Thomas Tragust is a goaltender for Italy at the 2006 Men's World Ice Hockey Championships and the Texas Tornado of the NAHL. He participated at three IIHF World Championships as a member of the Italian National men's ice hockey team.

==Career==
===Before North America===
Tragust began to play ice hockey in Latsch, Italy, until he was eleven years old. Afterwards, he played for Meran. In 2003, he debuted in the A1 series, the premier ice hockey league in Italy, where in his first game he recorded a 6-0 shutout. He led the team to two national championships. In 2005, he played for Italy at the IIHF World U-20 Hockey Championship in Division I. He missed out on selection for the 2006 Winter Olympics held in Turin, but in the 2006 IIHF World Championship, Tragust was on the roster and got his break in the final game, when they were risking demotion to Group B. Italy was down 3-0 to Slovenia when head coach Mickey Goulet pulled veteran Jason Muzzatti in favour of Tragust, who ended up helping the Italians to tie the game. After Tragust left Meran, the team dropped to the second division.

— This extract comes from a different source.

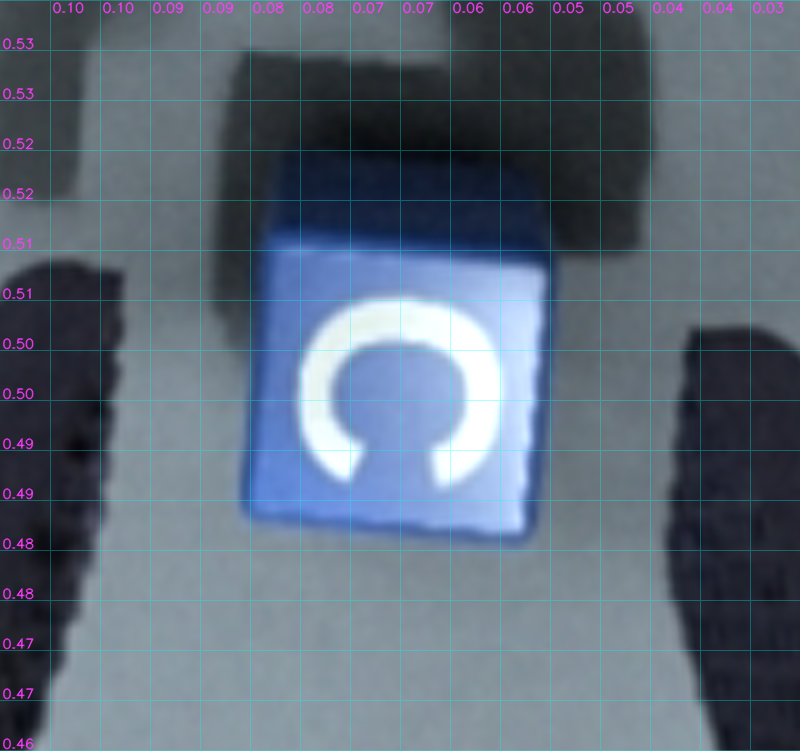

===North America and return to Italy===
He was the starting goalie for the Texas Tornado. Having attended development camp with the Buffalo Sabres, he is seeking to further his professional career, possibly playing in the NHL. He returned to his native land to play for HC Fassa. He also played for Italy at the 2008 and 2012 World Championships (four matches at each tournament, all defeats), and was on the roster for the 2010 edition but did not make an appearance (other than in 2007, when he was not selected, Italy did not qualify for the elite level world finals in the odd-numbered years of that period, nor for the 2010 Winter Olympics).